Почему он стучит в эту стену и не чувствует даже шишек на своей голове?
Невозможно проломить стену, которая попросту отодвигается на расстояние следующего шага.
– Богдан, - вдруг произнесла Лопоушка и замерла, смотря на
Бронислава, похожая на мышонка в мышеловке-ловушке. - Что? - Кто? - в один голос проговорили отец и сын, смотря на женщину, ставшую ещё меньше и бледнее, отчётливо стали видны синяки под глазами и морщины в уголках глаз,
опущенные уголки потрескавшихся губ и бледные брови, которым давненько не придавали форму.
– Богдан?! - взревел отец. Из палаты, напротив поста медсестры,
выглянула женщина и уставилась на Бронислава, выразительно прося его заткнуться. Пришлось уже Марку напоминать отцу, что Людочка плохо себя чувствует, и где они находятся. Лопоушка была не похожа на себя. Испуганная,
сжавшаяся, она смотрела на Бронислава, поверхностно и быстро дышала.
– Я
говорила, Катюшка не от тебя, Боря...
– Богдан, значит, - голос Бори стал ровным,
словно он читал сертификат на алкоголь и сравнивал с данными на бутылке. - Он знает? - Да, - Лопоушка отвечала тихо. - И что? - Он... ты же знаешь.

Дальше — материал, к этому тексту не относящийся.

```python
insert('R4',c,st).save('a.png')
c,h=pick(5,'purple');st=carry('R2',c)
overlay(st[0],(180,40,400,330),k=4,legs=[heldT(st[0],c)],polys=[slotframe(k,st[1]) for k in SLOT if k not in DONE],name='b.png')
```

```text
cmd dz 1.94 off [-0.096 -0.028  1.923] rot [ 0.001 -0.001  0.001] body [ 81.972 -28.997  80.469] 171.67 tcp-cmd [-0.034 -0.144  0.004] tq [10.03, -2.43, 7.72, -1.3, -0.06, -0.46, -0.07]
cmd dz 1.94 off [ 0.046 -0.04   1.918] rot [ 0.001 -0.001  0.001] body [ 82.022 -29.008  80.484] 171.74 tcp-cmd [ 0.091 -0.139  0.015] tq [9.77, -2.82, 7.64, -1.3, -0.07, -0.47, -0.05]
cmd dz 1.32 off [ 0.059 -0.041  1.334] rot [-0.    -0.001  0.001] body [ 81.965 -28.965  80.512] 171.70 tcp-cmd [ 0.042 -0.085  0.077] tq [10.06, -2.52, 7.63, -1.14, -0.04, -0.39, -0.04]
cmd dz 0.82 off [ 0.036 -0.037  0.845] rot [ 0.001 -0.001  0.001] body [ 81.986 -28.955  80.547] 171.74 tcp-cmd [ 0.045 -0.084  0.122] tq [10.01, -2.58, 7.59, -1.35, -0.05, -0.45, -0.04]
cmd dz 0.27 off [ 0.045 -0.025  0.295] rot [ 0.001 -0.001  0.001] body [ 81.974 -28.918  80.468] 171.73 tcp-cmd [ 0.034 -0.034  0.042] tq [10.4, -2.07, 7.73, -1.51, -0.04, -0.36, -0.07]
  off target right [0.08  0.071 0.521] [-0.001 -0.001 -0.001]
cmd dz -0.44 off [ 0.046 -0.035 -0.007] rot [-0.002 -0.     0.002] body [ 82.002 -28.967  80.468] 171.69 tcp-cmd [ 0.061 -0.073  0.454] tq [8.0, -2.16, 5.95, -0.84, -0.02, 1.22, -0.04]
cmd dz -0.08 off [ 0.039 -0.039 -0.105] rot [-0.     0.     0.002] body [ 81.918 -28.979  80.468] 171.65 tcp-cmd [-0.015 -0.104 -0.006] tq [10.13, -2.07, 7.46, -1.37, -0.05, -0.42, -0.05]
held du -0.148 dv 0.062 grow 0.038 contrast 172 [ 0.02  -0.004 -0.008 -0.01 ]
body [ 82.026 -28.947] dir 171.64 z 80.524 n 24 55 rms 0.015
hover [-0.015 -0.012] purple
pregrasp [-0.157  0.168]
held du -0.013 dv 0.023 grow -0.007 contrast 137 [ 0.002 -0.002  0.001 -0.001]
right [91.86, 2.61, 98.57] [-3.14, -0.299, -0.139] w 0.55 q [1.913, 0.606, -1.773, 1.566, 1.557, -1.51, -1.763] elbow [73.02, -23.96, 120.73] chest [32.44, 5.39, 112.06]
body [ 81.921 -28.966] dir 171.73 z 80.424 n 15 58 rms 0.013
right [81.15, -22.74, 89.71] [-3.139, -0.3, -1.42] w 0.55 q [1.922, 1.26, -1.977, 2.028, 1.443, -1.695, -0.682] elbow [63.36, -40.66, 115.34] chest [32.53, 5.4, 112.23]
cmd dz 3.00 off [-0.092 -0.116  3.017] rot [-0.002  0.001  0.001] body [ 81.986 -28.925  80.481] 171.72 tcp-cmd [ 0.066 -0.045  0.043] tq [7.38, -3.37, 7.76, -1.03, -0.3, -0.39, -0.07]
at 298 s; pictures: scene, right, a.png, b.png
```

– Знаю, - рот отца скривился.
– Ты должна была мне сказать, - он спокойно смотрел на Люду.
–
Просто сказать, а не... - Я виновата, прости, - пальцы у Лопоушки были тонкие, как прутики, ладошка маленькая, ломкая, кожа на руках сухая. Почему-то сухость показалась Марку признаком уязвимости. Он посмотрел ещё раз на Лопоушку, она разглядывала свои руки с синими выступающими венками. Глянул быстро на отца,
тот молчал.
– Богдан? - он не знал, кто такой Богдан, и не хотел знать, зато он точно знал, что его отца зовут Бронислав. Не Богдан. Этого было достаточно. Пока, во всяком случае - это был максимум информации, которая требовалась Марку.